A bigger capacity alternator does not put out a billion volts at a gillion amps and fry your electrics.Chris. Please forgive me if this sounds dumb but I think it may be right.Although the battery is a 'resovoir' for the current flow your winch is still connected directly to your alternator is it not (Weather through a fuse/kill switch etc.) so as soon as winching commences you start drawing extra current from the alt.

This is proven (I think) in my truck as the alt belt is a little slack and starts to squeal when I winch for more that about 20 seconds. OK so the 400 amps is running down the winch wire but the alt will still be running at full capacity won't it?I cant remember what I upped mine from and to (Think it was 90 to 120 amps) but it has been like that for about 2 years now and all seems fine and dandy. OK so here is a really simple explanation. No you do not have to do anything with your wires.OK, pretend I own a coal delivery business. I have a street with 30 houses.
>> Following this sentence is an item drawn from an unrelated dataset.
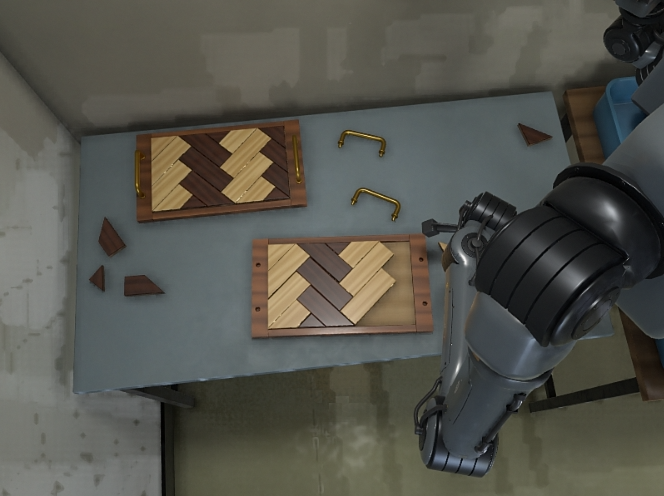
They all burn one bag of coal per day. I have a lorry that carries 30 bags. Each day I deliver 30 bags, everyone's happy and I come home empty. One day, I buy a bigger lorry. I now can carry 40 bags of coal, but every day I come home with 10 bags still on. No one needs them. Shortly after that, some new houses are built.

And they all want a bag each every day. Well fancy that. I have that capacity. 10 spare bags. I can supply that and we're all happy. No one needed to build a bigger fire place, I didn't need bigger bags, the coal didn't burn any hotter.

Every house got what it needed.Now if someone builds some more houses, I will need a bigger lorry!Does that make sense? In short, who ever is telling you about needing bigger wires is talking complete bollocks. Mrs Smith at number 11 doesn't care what Mr Crabtree at 29 puts on his fire.

But if he's cold and wants another bag on Tuesday, he can have one - it doesn't affect anyone else. UNLESS I only have a small lorry and can't carry enough coal for everyone. So, you stick a bigger alternator on, IF you have times when you want a bit more power because of high demand. Let's say winching or running something extra like a compressor. It makes no difference to the other things running on your car.Chris.